Autonomie und Selbstbestimmung

Bei einer internationalen Tagung unter Leitung von Prof. Peter Hilpold am 14. Januar in der Aula ging es ganz um die Frage, ob das Völkerrecht einen Anspruch auf Selbstbestimmung einräumt bzw. ob Autonomielösungen einen brauchbaren Ersatz für eine staatliche Verselbstständigung darstellen.
hauptgebaeude_400x306.jpg

Die Idee der Selbstbestimmung war schon lange nicht mehr so populär in Europa wie zum gegenwärtigen Zeitpunkt. Fast scheint es, als hätte der Mehrnationenstaat ausgedient. Wie im 19. Jahrhundert wird die Forderung laut: „Jeder Nation ein eigener Staat“. Historische Identitäten – mögen sie echt sein oder nur eine romantische Idee – werden wiederentdeckt und sie scheinen ein Zusammenleben mit anderen Nationen im selben Staat auszuschließen. Beinahe wäre im Jahr 2014 Großbritannien auseinandergebrochen und es wird nun zu sehen sein, ob die von London angebotene Autonomie die Schotten zufrieden stellen wird. In Katalonien wird ein Referendum angestrebt, das die spanische Zentralregierung schon vorab für rechtswidrig erklärt hat. Besonders extreme Formen haben diese Selbstbestimmungsbestrebungen in der Ukraine, auf der Krim, angenommen. Diese Halbinsel hat sich bekanntlich mit Unterstützung Russlands von der Ukraine losgetrennt und ist nun de facto Teil des östlichen Nachbarn geworden, wenngleich dieser Vorgang in klarem Gegensatz zum geltenden Völkerrecht steht. Europa und die USA haben Sanktionen gegen Russland verhängt und damit letztlich mit dazu beigetragen, dass sich die Wirtschaftskrise in diesem Staat weiter verschärft.

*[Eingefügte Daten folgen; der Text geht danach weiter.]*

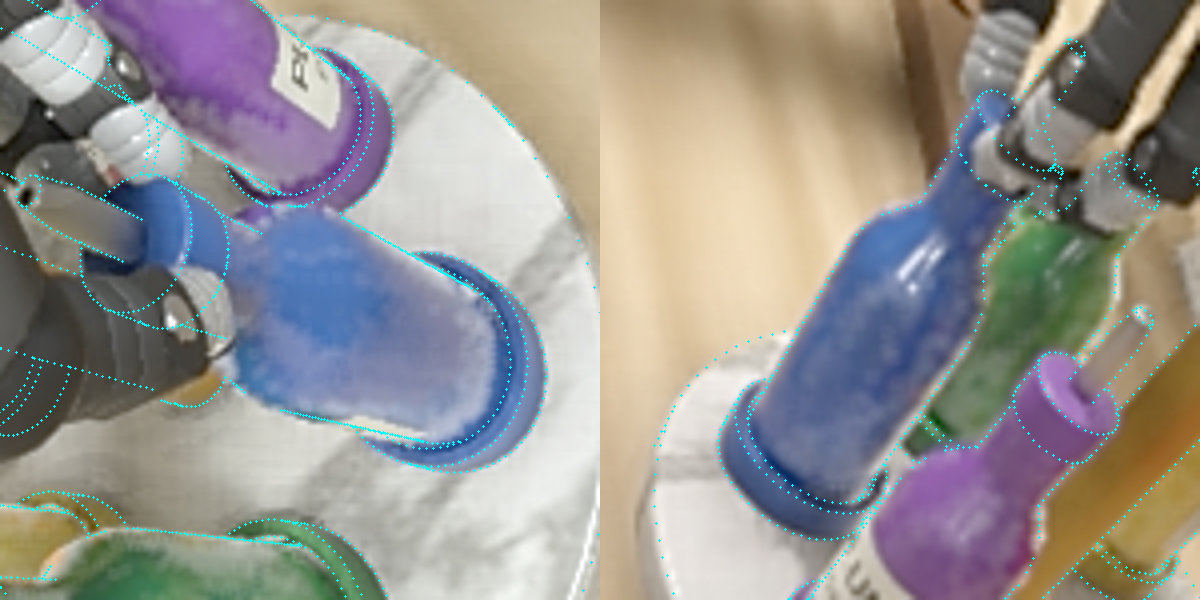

All diese Fragen wurden im Rahmen einer Tagung an der Universität Innsbruck angesprochen, wobei die Meinungen zum Teil auch weit auseinander gingen. So war zum Beispiel Prof. Daniel Turp von der Universität Montreal ein klarer Befürworter des Sezessionsrechts, während Prof. Eugenia Lopez-Jacoiste von der Universität Navarra Vorsicht anmahnte und rechtliche Bedenken äußerte. Prof. Markku Suksi von der Abo Academy in Finnland analysierte die Funktion des Referendums als Instrument zur Lösung von Territorialkonflikten und zur Verwirklichung der Selbstbestimmung. Auch die Volksabstimmung in Schottland (Prof. Hofmeister) und die Kurdenfrage (Prof. Oeter) wurden angesprochen. Speziell auf die Südtirol-Frage (Südtirol-Autonomie als internationales Modell) ging MMag. Christoph Perathoner ein.

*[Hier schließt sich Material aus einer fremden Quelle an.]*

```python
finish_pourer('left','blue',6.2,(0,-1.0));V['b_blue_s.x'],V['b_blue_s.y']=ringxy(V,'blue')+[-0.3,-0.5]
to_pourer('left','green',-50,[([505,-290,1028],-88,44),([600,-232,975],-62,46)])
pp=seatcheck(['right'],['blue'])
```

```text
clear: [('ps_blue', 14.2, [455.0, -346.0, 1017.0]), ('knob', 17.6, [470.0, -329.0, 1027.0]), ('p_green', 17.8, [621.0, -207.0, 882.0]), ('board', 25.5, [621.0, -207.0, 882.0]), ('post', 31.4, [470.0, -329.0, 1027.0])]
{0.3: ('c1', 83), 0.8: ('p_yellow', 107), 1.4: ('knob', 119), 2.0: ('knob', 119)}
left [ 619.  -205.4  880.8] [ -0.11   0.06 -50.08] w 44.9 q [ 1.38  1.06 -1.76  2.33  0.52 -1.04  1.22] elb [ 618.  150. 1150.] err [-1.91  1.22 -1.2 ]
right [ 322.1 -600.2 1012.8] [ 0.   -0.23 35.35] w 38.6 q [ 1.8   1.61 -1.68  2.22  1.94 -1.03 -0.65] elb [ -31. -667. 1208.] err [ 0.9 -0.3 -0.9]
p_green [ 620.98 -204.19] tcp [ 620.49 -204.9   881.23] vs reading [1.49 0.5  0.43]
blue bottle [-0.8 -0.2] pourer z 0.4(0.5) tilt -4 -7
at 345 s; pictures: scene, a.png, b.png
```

Ein Publikumsmagnet am Ende der Tagung war noch die Diskussionsrunde unter Beteiligung von weiteren Wissenschaftlern und namhaften Politikern (Landeshauptmann Dr. Arno Kompatscher, Dr. Sven Knoll, Pius Leitner, Dr. Ulrike Haider-Quercia und Alessandro Urzì) unter der Leitung des Rektors der Universität Bozen, Prof. Walter Lorenz. Trotz der Brisanz der Thematik verlief die Diskussion sehr gediegen und informativ, so dass die anwesenden Wissenschaftler den Politikern aus Österreich und Südtirol am Ende der Tagung sehr hohes fachliches Niveau bescheinigten.

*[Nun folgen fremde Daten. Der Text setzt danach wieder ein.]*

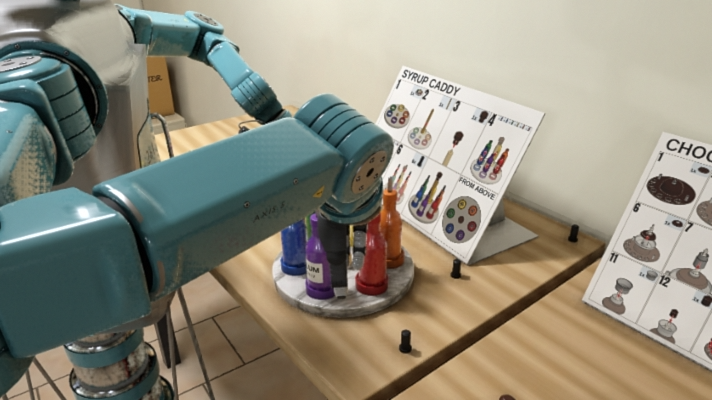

„Gezielt wurde im Rahmen dieser Tagung darauf geachtet, die sich immer mehr verstärkende Wissenschaftskooperation in der Europaregion Tirol, Südtirol und Trentino zur Geltung zu bringen, so dass Wissenschaftler von allen drei Universitäten eingebunden wurden“, sagte Organisator Peter Hilpold. An der Tagung wirkten das Südtiroler Bildungszentrum – Forum für Rechtsvergleichung und das Kanada-Zentrum mit. Frau Prof. Ursula Moser vom Kanada-Zentrum übernahm auch die Leitung eines Panels.

Es wurde insgesamt der Hoffnung Ausdruck verliehen, dass die im Rahmen dieser Tagung gewonnen Erkenntnisse in den politischen Entscheidungsprozess einfließen mögen. Die Tagungsakte sollen demnächst veröffentlicht werden.